Ont été entendus au cours de l'audience publique :
- le rapport de Mme Stefanski, président,
- et les conclusions de M. Favret, rapporteur public.
Considérant ce qui suit :
Sans qu'il soit besoin de statuer sur la fin de non-recevoir opposée par la commune de La Chapelle-Saint-Luc :
1. Aux termes de l'article L. 410-1 du code de l'urbanisme : " Le certificat d'urbanisme, en fonction de la demande présentée : (...) / b) Indique en outre, lorsque la demande a précisé la nature de l'opération envisagée ainsi que la localisation approximative et la destination des bâtiments projetés, si le terrain peut être utilisé pour la réalisation de cette opération ainsi que l'état des équipements publics existants ou prévus. / (...)." Aux termes de l'article R. 111-2 du code de l'urbanisme : " Le projet peut être refusé ou n'être accepté que sous réserve de l'observation de prescriptions spéciales s'il est de nature à porter atteinte à la salubrité ou à la sécurité publique du fait de sa situation, de ses caractéristiques, de son importance ou de son implantation à proximité d'autres installations ".
Sur la régularité du jugement attaqué :
2. M. B...soutient que le tribunal administratif n'a pas répondu au moyen tiré de ce que c'est à tort que le maire de La Chapelle-Saint-Luc lui a opposé un certificat d'urbanisme négatif, cette mesure étant excessive au regard des objectifs de sécurité juridique poursuivis. Cependant, en jugeant que le maire n'avait pas commis d'erreur d'appréciation en indiquant au pétitionnaire que son projet n'était pas réalisable dès lors qu'il comportait un risque pour la sécurité publique, les premiers juges ont répondu à ce moyen. Le jugement n'est donc pas entaché d'omission à statuer.

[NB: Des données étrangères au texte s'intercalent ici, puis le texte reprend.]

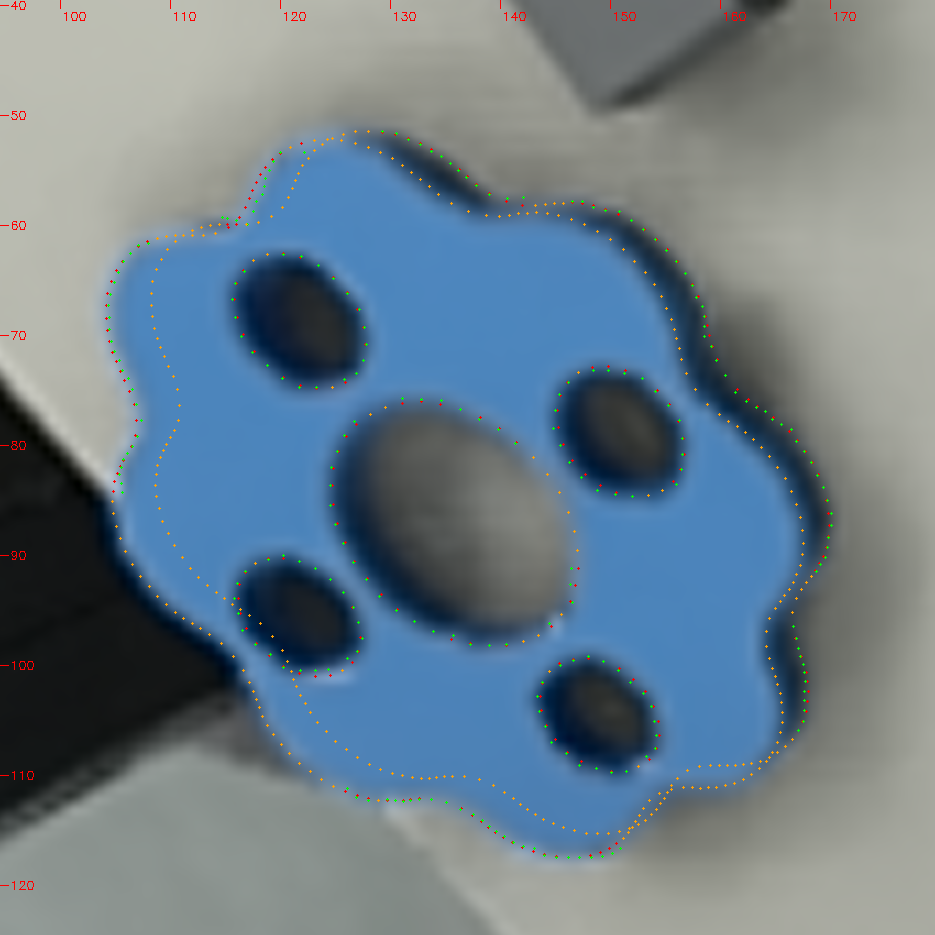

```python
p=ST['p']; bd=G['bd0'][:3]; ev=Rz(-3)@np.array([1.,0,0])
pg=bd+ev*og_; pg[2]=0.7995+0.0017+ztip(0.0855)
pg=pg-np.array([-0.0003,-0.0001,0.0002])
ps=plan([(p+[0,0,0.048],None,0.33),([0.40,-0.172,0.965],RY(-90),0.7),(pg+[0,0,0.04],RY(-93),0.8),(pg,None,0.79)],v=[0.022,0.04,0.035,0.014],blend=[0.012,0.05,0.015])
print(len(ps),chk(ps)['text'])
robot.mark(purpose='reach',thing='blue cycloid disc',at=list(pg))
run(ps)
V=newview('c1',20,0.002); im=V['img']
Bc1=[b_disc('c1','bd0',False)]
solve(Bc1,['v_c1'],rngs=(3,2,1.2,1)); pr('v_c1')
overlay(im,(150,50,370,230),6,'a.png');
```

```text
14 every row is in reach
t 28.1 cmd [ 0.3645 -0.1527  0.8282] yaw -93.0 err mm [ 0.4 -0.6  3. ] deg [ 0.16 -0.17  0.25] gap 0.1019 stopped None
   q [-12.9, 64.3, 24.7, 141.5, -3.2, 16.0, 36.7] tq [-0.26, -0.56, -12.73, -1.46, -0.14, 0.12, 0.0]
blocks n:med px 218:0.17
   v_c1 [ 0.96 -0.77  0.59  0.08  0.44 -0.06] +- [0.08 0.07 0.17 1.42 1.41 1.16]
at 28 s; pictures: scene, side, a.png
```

Sur la légalité du certificat d'urbanisme contesté :
3. Pour motiver le certificat d'urbanisme négatif contesté, le maire de La Chapelle-Saint-Luc a mentionné "qu'autoriser des aménagements sur ce secteur, vierge de constructions, reviendrait à soustraire des surfaces au champ naturel d'expansion de la crue, et potentiellement reporter et/ou aggraver l'inondabilité des secteurs à proximité" et que le projet de construction de M. B...étant ainsi de nature à porter atteinte à la sécurité publique, il convenait de le refuser en application de l'article R. 111-2 du code de l'urbanisme.

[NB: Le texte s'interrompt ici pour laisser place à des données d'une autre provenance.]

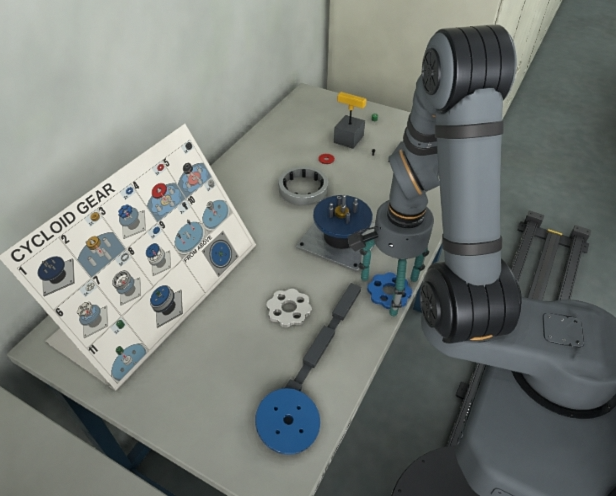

4. Il ressort de l'ensemble des pièces du dossier et notamment de l'avis défavorable du 24 février 2014 de la direction départementale des territoires que si le terrain a été classé en zone bleue du plan de prévention du risque d'inondation de l'agglomération troyenne approuvé le 16 juillet 2001, une étude de l'année 2012 montre que la parcelle sur laquelle M. B... envisage de construire une maison, est "inondable avec un aléa moyen (jusqu'à un mètre d'eau) ce qui représente un risque important pour l'implantation de personnes supplémentaires sur ce secteur" ainsi que pour les habitations des secteurs situés à proximité immédiate en raison de la réduction du champ naturel d'expansion des crues.
5. Le requérant ne peut utilement soutenir que cet avis est contredit par celui du syndicat départemental des eaux de l'Aube en date du 12 février 2014, qui n'avait pas pour objet de statuer sur le caractère inondable du terrain mais a seulement indiqué qu'une extension du réseau d'eau potable ne serait pas nécessaire.

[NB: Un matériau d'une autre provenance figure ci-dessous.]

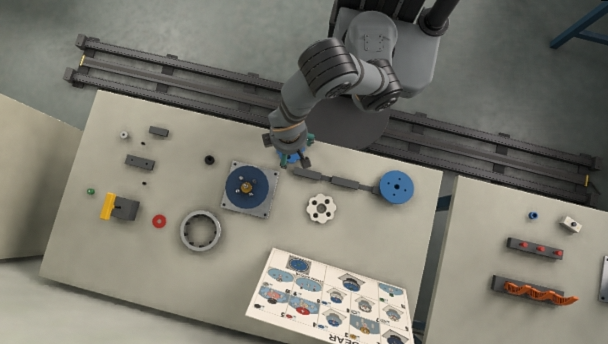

6. Contrairement à ce que soutient M.B..., le risque d'inondations retenu par le maire de La Chapelle-Saint-Luc ne tient pas à un ruisseau, la Noue Robert, situé à proximité de la parcelle du requérant et qui n'aurait jamais débordé, mais à la Seine ainsi qu'aux nappes phréatiques dont des remontées ont causé des inondations en 2013. La seule circonstance invoquée par M. B...que ces nappes phréatiques n'ont pas causé d'inondations au début de l'année 2015 en période de fortes pluies, ne suffit pas à démontrer que le risque n'existe pas et que le maire de La Chapelle-Saint-Luc l'a retenu à tort. Eu égard à la réalité du risque d'inondation, qui ne présente pas seulement un caractère potentiel contrairement à ce soutient le requérant, et alors que l'opération prévue par M. B...est de nature à aggraver l'exposition aux inondations des personnes et des biens, le maire de La Chapelle-Saint-Luc n'a pas fait une inexacte application des exigences de protection de la sécurité publique résultant de l'article R. 111-2 du code de l'urbanisme et a pu, à bon droit, opposer un certificat d'urbanisme négatif à l'intéressé.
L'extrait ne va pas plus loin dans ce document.